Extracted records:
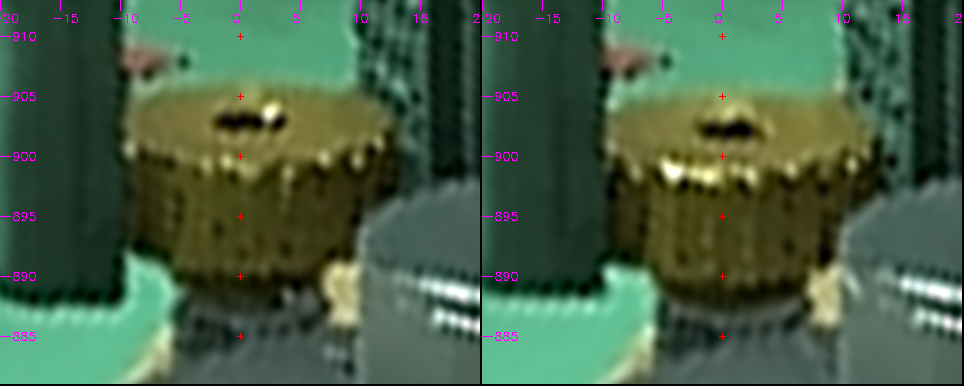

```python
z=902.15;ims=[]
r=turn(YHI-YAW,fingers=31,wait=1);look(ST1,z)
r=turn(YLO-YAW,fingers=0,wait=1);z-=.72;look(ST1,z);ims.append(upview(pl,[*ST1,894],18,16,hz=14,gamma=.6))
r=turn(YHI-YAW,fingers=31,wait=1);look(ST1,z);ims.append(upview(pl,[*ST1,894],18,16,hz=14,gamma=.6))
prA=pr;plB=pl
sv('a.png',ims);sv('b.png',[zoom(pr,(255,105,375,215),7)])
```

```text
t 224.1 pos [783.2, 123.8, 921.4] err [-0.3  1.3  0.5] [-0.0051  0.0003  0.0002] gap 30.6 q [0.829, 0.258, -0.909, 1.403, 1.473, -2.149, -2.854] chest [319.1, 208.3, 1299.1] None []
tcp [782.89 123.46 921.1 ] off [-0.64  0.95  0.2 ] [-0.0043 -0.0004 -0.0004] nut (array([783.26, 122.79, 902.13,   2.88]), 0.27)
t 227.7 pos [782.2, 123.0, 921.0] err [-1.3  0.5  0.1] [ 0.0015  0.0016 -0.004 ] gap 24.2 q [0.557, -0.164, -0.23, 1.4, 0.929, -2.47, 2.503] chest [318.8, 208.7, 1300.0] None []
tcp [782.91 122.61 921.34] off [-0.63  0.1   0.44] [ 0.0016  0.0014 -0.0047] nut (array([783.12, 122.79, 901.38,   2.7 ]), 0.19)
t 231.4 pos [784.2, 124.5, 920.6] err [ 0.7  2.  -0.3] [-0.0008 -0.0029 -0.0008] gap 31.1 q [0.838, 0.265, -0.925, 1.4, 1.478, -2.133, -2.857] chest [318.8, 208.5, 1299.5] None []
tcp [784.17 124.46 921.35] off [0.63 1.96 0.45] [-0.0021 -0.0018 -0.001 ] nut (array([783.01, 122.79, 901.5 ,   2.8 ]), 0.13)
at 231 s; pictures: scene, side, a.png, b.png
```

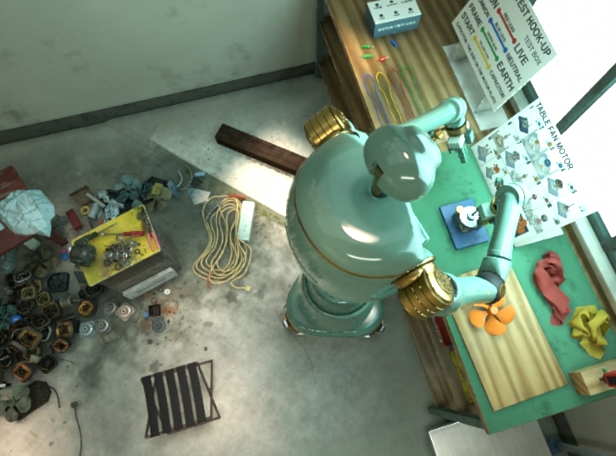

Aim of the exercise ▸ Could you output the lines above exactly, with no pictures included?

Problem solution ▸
```python
z=902.15;ims=[]
r=turn(YHI-YAW,fingers=31,wait=1);look(ST1,z)
r=turn(YLO-YAW,fingers=0,wait=1);z-=.72;look(ST1,z);ims.append(upview(pl,[*ST1,894],18,16,hz=14,gamma=.6))
r=turn(YHI-YAW,fingers=31,wait=1);look(ST1,z);ims.append(upview(pl,[*ST1,894],18,16,hz=14,gamma=.6))
prA=pr;plB=pl
sv('a.png',ims);sv('b.png',[zoom(pr,(255,105,375,215),7)])
```

```text
t 224.1 pos [783.2, 123.8, 921.4] err [-0.3  1.3  0.5] [-0.0051  0.0003  0.0002] gap 30.6 q [0.829, 0.258, -0.909, 1.403, 1.473, -2.149, -2.854] chest [319.1, 208.3, 1299.1] None []
tcp [782.89 123.46 921.1 ] off [-0.64  0.95  0.2 ] [-0.0043 -0.0004 -0.0004] nut (array([783.26, 122.79, 902.13,   2.88]), 0.27)
t 227.7 pos [782.2, 123.0, 921.0] err [-1.3  0.5  0.1] [ 0.0015  0.0016 -0.004 ] gap 24.2 q [0.557, -0.164, -0.23, 1.4, 0.929, -2.47, 2.503] chest [318.8, 208.7, 1300.0] None []
tcp [782.91 122.61 921.34] off [-0.63  0.1   0.44] [ 0.0016  0.0014 -0.0047] nut (array([783.12, 122.79, 901.38,   2.7 ]), 0.19)
t 231.4 pos [784.2, 124.5, 920.6] err [ 0.7  2.  -0.3] [-0.0008 -0.0029 -0.0008] gap 31.1 q [0.838, 0.265, -0.925, 1.4, 1.478, -2.133, -2.857] chest [318.8, 208.5, 1299.5] None []
tcp [784.17 124.46 921.35] off [0.63 1.96 0.45] [-0.0021 -0.0018 -0.001 ] nut (array([783.01, 122.79, 901.5 ,   2.8 ]), 0.13)
at 231 s; pictures: scene, side, a.png, b.png
```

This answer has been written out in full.